Wednesday, October 29, 2025

10 Crore Fake Beneficiaries Axed: A Clean-Up Raises Questions The Modi government may have been beating the drum of weeding out nearly 10 crore fake beneficiaries from welfare rolls, saving the exchequer about ₹4.3 lakh crore. It credited the JAM trinity—Jan Dhan, Aadhaar, and Mobile—for plugging leakages in schemes such as ration cards, LPG subsidies, and scholarships. The government said these “non-existent” names were routinely used under previous regimes to funnel money to middlemen. “Imagine theft of ₹4.3 lakh crore.

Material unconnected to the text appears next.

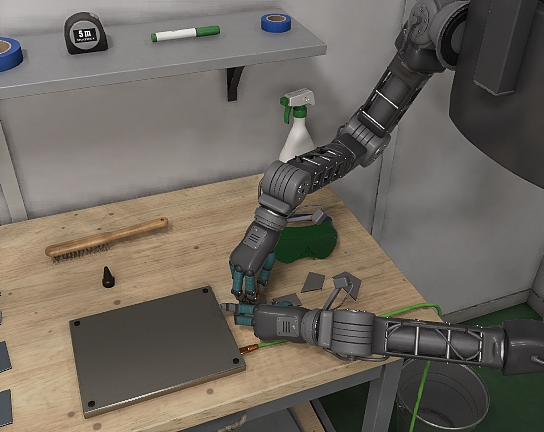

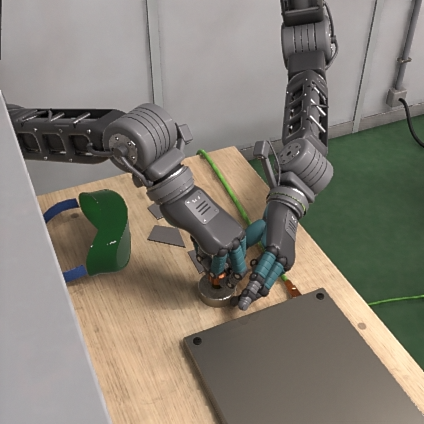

That money is now being used for the development of the country.”The government has claimed this ahead of a fresh Aadhaar-based verification drive across central schemes including PM-Kisan, Ujjwala Yojna and PDS, to be completed by December 2025. Officials say the data will feed into the next Finance Commission cycle in April 2026, shaping how central funds are allocated to states. Ministries have also been asked to “tweak” eligibility criteria if verification reveals redundancy.Government figures highlight anomalies: in FY25, 2.2 crore ration cardholders did not collect free grains for up to a year, suggesting migration, reduced need, or ghost entries. Direct benefit transfers (DBT) have meanwhile ballooned from just over ₹7,000 crore in 2014 to ₹6.83 lakh crore in FY25, a rise the Centre attributes to digital reform.Yet the scale of savings is difficult to verify. Critics note the ₹4.3 lakh crore figure reflects notional leakages, not actual recoveries from fake beneficiaries, and warn genuine but inactive households could be excluded in the purge. States, which co-administer welfare schemes, may also resist tighter central control through Aadhaar-enabled payment systems. For the government, however, the narrative is clear: Modi has framed the exercise as proof of cleaning up systemic corruption, even as the politics of welfare delivery deepens in the run-up to 2025 &  2026 poll season.